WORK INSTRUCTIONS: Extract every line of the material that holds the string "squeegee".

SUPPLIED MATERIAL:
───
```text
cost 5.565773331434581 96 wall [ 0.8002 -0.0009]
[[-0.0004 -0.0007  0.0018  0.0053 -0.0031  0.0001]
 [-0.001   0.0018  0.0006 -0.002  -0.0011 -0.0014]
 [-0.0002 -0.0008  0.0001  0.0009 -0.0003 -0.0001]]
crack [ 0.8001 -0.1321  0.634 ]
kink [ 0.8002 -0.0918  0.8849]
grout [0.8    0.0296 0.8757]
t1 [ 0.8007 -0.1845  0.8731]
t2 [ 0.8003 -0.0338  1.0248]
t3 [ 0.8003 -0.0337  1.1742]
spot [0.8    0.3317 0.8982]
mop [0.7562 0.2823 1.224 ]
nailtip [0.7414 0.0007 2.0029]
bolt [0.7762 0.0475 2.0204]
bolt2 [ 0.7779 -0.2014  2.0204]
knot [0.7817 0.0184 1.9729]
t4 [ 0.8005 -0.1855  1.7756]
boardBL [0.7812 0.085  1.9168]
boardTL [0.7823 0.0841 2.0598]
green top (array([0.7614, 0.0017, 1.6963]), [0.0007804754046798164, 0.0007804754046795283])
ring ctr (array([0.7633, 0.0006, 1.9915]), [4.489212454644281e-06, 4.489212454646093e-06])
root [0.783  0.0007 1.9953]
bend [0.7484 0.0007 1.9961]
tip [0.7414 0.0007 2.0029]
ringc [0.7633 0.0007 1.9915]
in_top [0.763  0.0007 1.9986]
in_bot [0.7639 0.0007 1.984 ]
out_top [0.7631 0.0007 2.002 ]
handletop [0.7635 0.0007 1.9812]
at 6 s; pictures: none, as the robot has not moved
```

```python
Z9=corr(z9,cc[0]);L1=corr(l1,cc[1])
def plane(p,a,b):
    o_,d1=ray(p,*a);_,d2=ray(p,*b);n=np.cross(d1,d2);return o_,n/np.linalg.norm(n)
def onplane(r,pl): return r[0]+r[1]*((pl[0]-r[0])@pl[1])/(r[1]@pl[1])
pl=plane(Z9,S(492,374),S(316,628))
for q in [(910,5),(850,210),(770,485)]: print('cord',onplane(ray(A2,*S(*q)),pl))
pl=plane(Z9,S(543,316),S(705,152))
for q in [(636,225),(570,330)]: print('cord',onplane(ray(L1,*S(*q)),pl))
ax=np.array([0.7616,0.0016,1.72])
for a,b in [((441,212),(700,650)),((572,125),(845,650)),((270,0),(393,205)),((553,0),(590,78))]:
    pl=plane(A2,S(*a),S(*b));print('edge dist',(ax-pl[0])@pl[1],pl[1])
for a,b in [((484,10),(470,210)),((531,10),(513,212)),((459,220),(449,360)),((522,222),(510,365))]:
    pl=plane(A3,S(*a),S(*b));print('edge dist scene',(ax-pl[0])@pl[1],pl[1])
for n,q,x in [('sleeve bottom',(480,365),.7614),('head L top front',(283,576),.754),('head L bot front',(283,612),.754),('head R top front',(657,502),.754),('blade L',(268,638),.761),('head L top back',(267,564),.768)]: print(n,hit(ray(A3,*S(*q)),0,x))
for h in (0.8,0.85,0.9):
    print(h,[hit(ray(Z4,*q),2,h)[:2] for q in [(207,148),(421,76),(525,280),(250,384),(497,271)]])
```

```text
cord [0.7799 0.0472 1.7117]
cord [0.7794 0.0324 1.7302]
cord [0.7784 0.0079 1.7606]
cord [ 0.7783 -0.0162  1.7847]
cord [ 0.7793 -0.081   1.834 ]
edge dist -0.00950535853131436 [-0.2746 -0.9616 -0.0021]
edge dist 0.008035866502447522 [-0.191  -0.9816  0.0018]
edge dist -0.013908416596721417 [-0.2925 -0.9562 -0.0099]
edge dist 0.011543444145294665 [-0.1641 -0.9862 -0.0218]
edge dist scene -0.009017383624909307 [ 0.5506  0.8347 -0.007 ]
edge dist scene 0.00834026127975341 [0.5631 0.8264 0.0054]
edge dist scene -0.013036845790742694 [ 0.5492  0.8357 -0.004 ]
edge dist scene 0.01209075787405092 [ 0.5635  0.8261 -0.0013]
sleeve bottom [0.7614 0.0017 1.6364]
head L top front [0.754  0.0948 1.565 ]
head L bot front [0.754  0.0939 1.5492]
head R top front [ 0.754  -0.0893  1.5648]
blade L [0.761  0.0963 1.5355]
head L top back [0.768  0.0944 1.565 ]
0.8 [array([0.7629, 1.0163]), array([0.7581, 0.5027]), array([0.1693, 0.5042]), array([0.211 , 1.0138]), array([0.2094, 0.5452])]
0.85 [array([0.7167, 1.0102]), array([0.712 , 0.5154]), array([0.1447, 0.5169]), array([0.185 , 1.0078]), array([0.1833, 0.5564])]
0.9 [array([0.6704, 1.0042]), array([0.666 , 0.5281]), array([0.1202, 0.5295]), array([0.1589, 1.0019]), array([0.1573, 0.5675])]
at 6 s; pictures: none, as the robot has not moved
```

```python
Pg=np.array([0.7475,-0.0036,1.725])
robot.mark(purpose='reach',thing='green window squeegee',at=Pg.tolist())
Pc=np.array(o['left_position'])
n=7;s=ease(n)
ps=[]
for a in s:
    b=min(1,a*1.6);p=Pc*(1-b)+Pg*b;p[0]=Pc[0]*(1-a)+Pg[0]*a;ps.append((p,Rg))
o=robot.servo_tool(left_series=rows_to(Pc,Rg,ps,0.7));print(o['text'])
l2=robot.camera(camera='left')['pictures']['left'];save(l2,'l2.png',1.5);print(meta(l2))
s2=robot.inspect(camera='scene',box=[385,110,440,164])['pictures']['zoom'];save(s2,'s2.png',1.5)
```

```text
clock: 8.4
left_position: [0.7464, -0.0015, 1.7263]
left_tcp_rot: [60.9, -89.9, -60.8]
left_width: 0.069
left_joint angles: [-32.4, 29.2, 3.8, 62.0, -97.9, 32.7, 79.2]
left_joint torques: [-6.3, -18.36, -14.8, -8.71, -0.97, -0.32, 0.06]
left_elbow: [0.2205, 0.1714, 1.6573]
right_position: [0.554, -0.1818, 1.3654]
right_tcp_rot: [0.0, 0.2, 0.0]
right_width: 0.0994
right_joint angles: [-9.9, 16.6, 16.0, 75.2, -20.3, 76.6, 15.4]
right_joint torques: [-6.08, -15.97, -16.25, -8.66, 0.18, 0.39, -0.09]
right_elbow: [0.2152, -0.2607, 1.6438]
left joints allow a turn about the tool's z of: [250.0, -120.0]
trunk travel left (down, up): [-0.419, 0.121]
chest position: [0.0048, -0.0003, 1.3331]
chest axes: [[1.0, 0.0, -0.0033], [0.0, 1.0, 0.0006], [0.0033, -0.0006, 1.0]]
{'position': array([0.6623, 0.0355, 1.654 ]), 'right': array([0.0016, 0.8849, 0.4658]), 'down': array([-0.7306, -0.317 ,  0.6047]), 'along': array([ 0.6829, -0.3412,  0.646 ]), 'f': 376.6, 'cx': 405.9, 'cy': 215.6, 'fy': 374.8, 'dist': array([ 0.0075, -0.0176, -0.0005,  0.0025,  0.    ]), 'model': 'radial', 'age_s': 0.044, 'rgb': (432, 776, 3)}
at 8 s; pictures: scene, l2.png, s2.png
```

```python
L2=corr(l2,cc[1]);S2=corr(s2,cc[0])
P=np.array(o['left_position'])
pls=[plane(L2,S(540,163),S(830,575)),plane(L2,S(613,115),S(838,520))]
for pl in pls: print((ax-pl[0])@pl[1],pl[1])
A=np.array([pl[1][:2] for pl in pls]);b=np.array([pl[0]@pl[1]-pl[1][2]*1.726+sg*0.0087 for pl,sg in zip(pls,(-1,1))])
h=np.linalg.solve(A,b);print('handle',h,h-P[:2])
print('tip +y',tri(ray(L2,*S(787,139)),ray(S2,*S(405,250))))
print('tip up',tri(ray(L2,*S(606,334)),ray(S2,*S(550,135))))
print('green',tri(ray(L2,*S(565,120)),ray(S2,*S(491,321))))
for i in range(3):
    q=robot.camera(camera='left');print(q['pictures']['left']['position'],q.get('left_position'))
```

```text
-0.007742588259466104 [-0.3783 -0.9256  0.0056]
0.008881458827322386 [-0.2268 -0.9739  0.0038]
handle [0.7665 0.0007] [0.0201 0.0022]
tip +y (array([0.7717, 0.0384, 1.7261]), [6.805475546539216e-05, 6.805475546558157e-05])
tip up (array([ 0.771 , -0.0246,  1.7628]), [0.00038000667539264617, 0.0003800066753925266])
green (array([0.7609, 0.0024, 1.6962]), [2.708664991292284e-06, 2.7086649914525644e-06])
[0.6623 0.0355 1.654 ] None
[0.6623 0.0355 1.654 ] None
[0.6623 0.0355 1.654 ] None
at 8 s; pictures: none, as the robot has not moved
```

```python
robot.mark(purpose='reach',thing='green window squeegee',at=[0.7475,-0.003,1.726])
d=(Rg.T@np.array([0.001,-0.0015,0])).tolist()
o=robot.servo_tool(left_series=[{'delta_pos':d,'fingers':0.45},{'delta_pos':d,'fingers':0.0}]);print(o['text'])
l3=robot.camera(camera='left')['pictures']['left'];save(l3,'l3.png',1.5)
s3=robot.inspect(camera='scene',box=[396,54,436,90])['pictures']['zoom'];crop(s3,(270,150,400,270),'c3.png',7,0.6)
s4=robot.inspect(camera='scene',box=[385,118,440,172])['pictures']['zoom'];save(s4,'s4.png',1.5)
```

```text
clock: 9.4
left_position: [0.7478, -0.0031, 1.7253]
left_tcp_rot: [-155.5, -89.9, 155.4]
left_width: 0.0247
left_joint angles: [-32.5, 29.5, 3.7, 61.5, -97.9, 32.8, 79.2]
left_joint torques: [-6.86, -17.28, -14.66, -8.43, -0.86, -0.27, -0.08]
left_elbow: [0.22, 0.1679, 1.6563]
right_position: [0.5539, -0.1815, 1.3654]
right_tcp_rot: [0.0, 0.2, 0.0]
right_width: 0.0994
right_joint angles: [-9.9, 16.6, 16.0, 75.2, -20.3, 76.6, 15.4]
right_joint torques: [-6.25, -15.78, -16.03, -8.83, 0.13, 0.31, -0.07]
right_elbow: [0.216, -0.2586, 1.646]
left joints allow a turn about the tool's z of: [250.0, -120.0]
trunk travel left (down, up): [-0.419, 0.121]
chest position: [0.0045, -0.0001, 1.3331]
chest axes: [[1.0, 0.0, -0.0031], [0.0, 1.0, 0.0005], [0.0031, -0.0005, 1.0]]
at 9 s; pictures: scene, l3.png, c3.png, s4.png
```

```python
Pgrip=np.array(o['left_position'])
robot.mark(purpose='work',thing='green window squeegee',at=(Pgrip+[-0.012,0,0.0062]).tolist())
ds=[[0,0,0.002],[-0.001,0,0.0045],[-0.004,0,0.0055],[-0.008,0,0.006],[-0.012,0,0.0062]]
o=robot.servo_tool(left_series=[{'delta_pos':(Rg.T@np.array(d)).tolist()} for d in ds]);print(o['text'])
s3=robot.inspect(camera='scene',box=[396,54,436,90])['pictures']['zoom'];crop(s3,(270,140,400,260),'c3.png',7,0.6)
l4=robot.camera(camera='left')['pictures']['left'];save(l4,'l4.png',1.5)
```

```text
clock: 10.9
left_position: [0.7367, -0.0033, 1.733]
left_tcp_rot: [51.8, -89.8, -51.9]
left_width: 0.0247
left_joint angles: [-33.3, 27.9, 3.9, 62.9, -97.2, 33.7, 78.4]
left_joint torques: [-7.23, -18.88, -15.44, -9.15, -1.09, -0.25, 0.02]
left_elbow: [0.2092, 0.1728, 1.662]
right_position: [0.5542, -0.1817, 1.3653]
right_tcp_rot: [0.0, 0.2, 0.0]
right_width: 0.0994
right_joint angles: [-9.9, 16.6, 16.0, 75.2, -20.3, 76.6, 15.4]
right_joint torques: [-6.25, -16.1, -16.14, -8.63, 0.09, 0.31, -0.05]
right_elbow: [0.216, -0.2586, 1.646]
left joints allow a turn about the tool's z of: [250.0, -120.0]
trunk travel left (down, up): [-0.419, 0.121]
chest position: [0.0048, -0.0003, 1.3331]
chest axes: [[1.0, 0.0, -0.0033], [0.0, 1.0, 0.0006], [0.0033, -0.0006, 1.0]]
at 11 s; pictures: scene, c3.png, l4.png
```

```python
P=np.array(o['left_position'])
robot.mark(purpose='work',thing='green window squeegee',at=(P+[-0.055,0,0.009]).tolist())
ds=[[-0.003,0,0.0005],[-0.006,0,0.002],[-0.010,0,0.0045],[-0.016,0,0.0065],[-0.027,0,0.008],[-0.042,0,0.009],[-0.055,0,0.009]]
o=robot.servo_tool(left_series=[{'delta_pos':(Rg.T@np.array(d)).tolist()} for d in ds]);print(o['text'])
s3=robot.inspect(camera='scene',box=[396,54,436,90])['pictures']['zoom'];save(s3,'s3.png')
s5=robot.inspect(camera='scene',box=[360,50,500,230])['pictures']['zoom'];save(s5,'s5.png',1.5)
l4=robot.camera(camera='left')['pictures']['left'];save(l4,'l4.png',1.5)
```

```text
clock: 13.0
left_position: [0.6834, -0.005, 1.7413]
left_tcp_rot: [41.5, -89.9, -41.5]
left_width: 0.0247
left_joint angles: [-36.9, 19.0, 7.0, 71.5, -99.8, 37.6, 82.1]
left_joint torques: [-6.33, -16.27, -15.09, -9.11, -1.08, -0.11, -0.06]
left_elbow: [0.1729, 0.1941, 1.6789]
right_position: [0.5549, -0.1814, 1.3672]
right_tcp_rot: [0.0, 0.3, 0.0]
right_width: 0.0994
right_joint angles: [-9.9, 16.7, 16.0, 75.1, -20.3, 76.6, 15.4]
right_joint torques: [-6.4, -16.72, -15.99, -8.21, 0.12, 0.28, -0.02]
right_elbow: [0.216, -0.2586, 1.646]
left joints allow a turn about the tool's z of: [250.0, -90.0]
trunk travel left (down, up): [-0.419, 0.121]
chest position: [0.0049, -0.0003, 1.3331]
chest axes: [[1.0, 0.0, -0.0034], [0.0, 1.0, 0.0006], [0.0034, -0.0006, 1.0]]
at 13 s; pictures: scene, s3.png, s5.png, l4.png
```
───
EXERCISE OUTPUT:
robot.mark(purpose='reach',thing='green window squeegee',at=Pg.tolist())
robot.mark(purpose='reach',thing='green window squeegee',at=[0.7475,-0.003,1.726])
robot.mark(purpose='work',thing='green window squeegee',at=(Pgrip+[-0.012,0,0.0062]).tolist())
robot.mark(purpose='work',thing='green window squeegee',at=(P+[-0.055,0,0.009]).tolist())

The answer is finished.